В трудах по истории науки часто воспроизводят безымянную гравюру того времени «Аудитория алхимика». Алхимик Брейгеля располагает гораздо более разнообразными приборами, чем алхимик на этой гравюре. Но главное отличие состоит в том, что на безымянной гравюре лекция алхимика, демонстрирующего свой опыт, показана серьезно и даже почтительно. Рисунок Брейгеля исполнен сарказма и иронии. Насмешка заключена в контрасте между полезными приборами и инструментами — без них не мог обойтись ни аптекарь, готовящий лекарства, ни ятрохимик, как называли предшественников научной химии, ни, пожалуй, даже художник, сам для себя изготовляющий краски, — и бессмысленным применением этих приборов.
В кабинете алхимика господствует хаос и кипит лихорадочная деятельность. Один из алхимиков сидит перед дымящимся чаном, где выпаривается некий раствор. Он держит в руках монету и пристально смотрит на нее и на тигель. Не то ждет момента, когда можно будет бросить монету в тигель, чтобы, по поверью, «малое золото притянуло к себе большое», не то хочет сравнить с золотой монетой тот слиток, который вот-вот появится в тигле. Его появления он ждет давно и тщетно. Волосы его нечесаны, лицо измождено, платье сожжено и изодрано, взор фанатически упрям. Глаза, уставившиеся в пустоту, не замечающие ничего кругом, видящие только то, что они хотят видеть, запечатлены на многих рисунках и картинах Брейгеля. Брейгель умел подмечать проявления фанатизма и в одержимом слепой яростью истребления солдате, и в постнолицем ханже, проповедующем умерщвление плоти, и в исступленно ожидающем чуда алхимике.
Второй алхимик, видимо, старший и главный.

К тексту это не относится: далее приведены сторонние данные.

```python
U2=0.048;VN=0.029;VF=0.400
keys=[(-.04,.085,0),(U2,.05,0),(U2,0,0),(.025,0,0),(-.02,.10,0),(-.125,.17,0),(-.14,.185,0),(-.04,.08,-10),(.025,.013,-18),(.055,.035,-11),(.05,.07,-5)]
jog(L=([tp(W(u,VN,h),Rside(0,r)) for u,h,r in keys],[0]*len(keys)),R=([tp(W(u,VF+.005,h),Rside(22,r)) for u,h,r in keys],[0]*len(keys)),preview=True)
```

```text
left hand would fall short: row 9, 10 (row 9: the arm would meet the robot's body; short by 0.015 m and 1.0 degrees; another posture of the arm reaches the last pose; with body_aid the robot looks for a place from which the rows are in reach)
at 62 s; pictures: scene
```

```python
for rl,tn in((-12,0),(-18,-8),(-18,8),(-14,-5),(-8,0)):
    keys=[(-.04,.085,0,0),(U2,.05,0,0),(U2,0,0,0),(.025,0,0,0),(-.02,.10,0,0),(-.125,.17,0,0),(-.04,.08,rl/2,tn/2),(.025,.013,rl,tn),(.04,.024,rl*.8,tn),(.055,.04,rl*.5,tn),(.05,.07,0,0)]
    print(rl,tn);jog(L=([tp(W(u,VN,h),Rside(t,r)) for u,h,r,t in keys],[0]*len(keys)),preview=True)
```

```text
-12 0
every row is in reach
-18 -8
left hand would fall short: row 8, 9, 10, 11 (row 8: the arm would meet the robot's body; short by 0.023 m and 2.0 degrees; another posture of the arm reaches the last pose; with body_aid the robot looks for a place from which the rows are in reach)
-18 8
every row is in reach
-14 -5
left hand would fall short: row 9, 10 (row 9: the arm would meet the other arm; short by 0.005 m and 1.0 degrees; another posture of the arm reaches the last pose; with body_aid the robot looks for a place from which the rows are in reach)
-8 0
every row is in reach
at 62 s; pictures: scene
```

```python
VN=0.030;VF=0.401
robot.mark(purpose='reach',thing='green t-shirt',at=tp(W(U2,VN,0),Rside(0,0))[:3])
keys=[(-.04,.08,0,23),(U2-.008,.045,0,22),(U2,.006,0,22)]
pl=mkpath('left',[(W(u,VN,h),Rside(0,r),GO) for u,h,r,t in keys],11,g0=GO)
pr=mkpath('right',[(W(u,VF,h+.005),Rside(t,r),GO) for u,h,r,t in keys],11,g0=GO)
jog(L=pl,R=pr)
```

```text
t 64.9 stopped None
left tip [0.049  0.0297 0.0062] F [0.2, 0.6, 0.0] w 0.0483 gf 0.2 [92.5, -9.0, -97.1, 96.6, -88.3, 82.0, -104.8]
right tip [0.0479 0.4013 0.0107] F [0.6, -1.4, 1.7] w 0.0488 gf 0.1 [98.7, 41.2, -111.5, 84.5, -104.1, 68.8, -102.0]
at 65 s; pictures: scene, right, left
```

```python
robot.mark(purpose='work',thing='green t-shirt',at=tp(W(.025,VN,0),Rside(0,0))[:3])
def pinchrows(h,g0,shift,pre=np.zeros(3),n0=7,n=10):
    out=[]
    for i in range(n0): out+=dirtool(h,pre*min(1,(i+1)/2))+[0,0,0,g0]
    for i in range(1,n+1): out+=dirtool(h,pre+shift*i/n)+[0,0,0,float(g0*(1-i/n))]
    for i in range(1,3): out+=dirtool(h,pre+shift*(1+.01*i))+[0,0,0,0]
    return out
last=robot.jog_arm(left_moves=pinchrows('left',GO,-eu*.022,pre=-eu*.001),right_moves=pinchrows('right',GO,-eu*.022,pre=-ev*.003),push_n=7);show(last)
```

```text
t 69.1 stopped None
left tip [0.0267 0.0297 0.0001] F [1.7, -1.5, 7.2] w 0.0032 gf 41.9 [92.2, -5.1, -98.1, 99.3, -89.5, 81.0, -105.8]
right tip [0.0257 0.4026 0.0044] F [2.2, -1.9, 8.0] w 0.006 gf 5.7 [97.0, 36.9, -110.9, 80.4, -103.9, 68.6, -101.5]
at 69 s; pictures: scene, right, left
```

Это — теоретик. Он сидит за столом с пюпитром — такие столы были непременной принадлежностью старинных библиотек — и из толстого фолианта, раскрытого на слове «Алхимик», вычитывает указания, что надо делать. У его ног примостился подмастерье в дурацком колпаке с ослиными ушами. С тупой, напряженной старательностью он раздувает пламя в лабораторном горне.
Лицо старого алхимика преисполнено спокойствия и уверенной надежды. Прочитать еще одну фантастическую формулу, смешать еще один сложный состав, еще раз раздуть пламя под тиглями и ретортами, и то, к чему он стремится долгие годы, — золото, а быть может, и то, что превыше золота, — философский камень — возникнет в одном из его сосудов. И все станет доступным ему, все подвластным!
Он не видит, что дом его, разоренный погоней за призрачным успехом, разрушается, что жена его вытряхивает из пустой сумы последний грош, что дети напрасно ищут в шкафу еду. Надежда на близкий успех заворожила его. Невозмутимо его спокойствие, глаза, обращенные на недостижимую цель, не видят того, что происходит рядом с ним.
Этот лист — насмешка не только над алхимиками и их жертвами, но и над всякой мнимой деятельностью.
Сквозь открытое окно кабинета виден двор, здание, замыкающее его, какие-то люди бредут по двору, направляясь к дому. При беглом взгляде на рисунок может показаться, что сцена за окном не связана с тем, что происходит в кабинете. На самом деле это не так. За окном разыгрывается второе действие трагикомедии. Вглядевшись, мы узнаем в людях во дворе семью алхимика, а в доме, к которому они бредут, — монастырское убежище для нищих. Вот их неизбежное будущее, вот расплата за поиски на ложном пути.
Как появилась эта вторая сцена?
Может быть, Брейгелю показалось, что основная сцена недостаточно передает всю тщету алхимии? А может быть, ему представился спектакль, наподобие тех, что представляли риторические камеры, не просто «Алхимик», а «Жизнь алхимика» — действие первое, действие второе?
Последовательные события он поместил не рядом, а вместил сцену будущего в сцену сегодняшнего дня. То, что происходит в доме алхимика, и то, что происходит за окном его дома, объединено и общей мыслью и всем построением листа.
Люди в доме не замечают того, что происходит за окном их дома, да и не могут заметить. Это огромное окно не окно, а пролом, и не в стене, а во времени. Через этот пролом художник прозревает и предсказывает их будущее.
Брейгель искал способ передать зрителю то, что, казалось бы, изобразительное искусство передать не может. Рисунок «Алхимик» не только выразил его отношение к охоте за философским камнем и золотом, но и запечатлел один из его опытов в изображении текущего времени.
Брейгель знал, что рисунок будет превращен в гравюру и его станут рассматривать не только способные сразу же схватить его мысль зрители, но и зрители неопытные и простодушные. Для них он выразил свое отношение к алхимии не только образно, но и словесно. На страницах раскрытой книги слово «Алхимик» так разделено на слоги, что его можно прочитать: «Все пропало! Все пошло прахом!»